Ma quel che vale la pena di richiamare, perché i giornali naturalmente non ne hanno parlato, è la testimonianza di Bill Clinton, che oltre a essere un ex presidente americano, è anche probabilmente il futuro “first sir” . Ecco che cosa ha detto Clinton a un recente dibattito (http://www.israele.net/bill-clinton-avevo-un-accordo-e-i-palestinesi-lo-rifiutarono, trovate qui la registrazione del dibattito, che è interessante per le interruzioni: http://thehill.com/blogs/ballot-box/presidential-races/279912-bill-clinton-i-killed-myself-to-give-palestinians-a-state): “Mi sono inutilmente dannato per dare ai palestinesi uno stato – ha detto – Avevo un accordo che loro rifiutarono, e che avrebbe dato loro tutta la striscia di Gaza, il 96-97% della Cisgiordania, terre israeliane a compensazione, e quant’altro”.

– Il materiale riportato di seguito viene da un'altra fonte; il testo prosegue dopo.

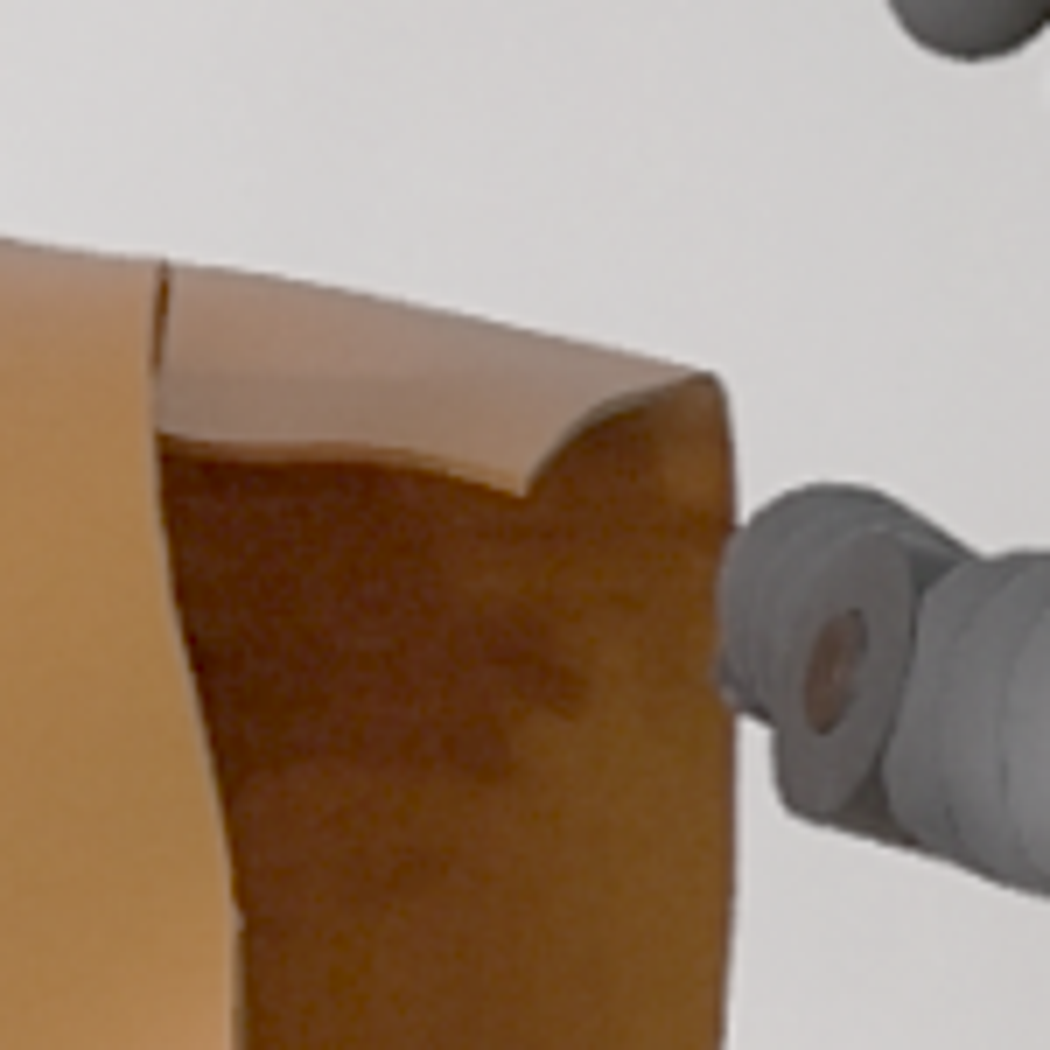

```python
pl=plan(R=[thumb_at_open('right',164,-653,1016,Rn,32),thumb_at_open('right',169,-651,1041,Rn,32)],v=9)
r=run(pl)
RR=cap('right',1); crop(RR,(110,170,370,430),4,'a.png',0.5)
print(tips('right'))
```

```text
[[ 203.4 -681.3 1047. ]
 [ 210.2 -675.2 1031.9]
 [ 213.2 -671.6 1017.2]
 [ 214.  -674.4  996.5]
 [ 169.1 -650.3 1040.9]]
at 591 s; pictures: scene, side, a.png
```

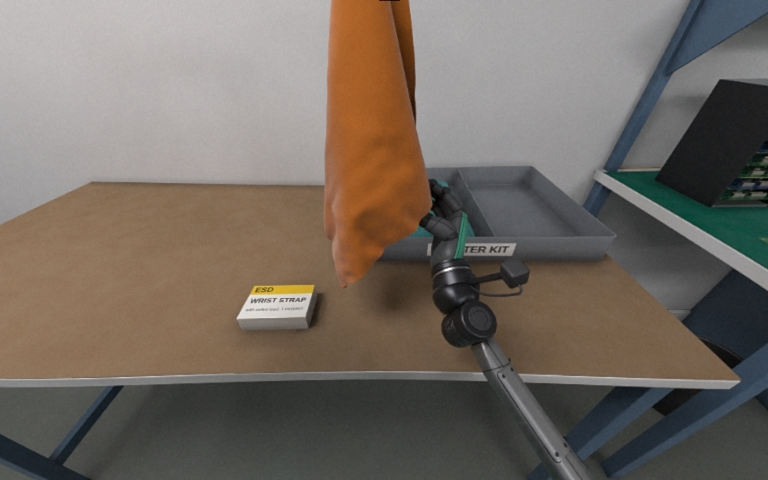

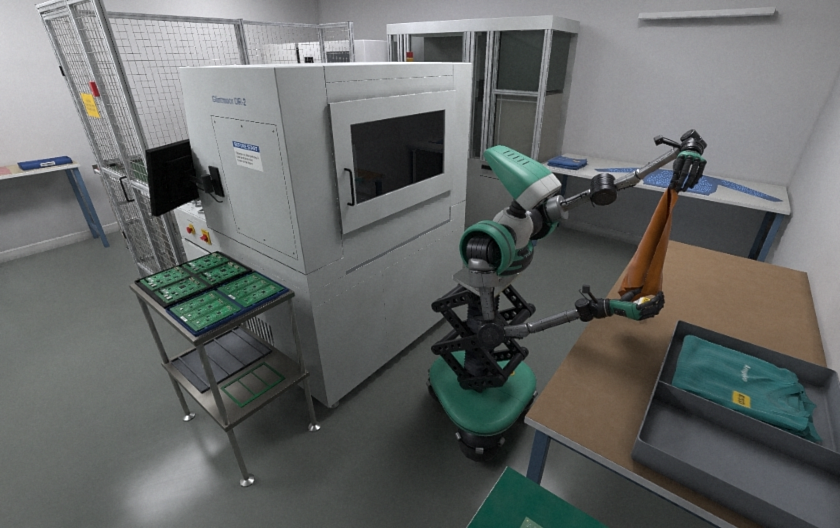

In realtà quel che è accaduto a Clinton è quel che è sempre successo, prima di lui o dopo di lui a chi ha cercato di trattare coi “palestinesi”, a partire dai tentativi inglesi degli anni Venti, fino alle offerte di Olmert di nsette anni fa e a quelle di Kerry l'anno scorso. Fin che si tratta di acquisire con le trattative dei vantaggi tattici, i leader arabi sono ben contenti di discutere. Ma quando si tratta di riconoscere uno stato finalke della questione, insomma di fare l'accordo, non ci stanno mai. Perché a loro non importa affatto di risolvere il contenzioso con Israele e costituire un pacifico stato arabo a fianco di quello ebraico di Israele; quel che loro vogliono è distruggere quest'ultimo, che ai loro occhi essendo lo stato dei miscredenti su terra che era stata conquistata dall'Islam, è una assurdità, un crimine contro i musulmani, ancor di più una bestemmia contro Allah. (http://www.israelnationalnews.com/Articles/Article.aspx/18880). Sicché, come ha detto una volta Netanyahu, se gli arabi si decidessero ad abbandonare le armi (ma non lo fanno mai), questo vorrebbe dire la pace; se Israele abbandonasse le armi, questa sarebbe la distruzione sua e lo sterminio degli ebrei.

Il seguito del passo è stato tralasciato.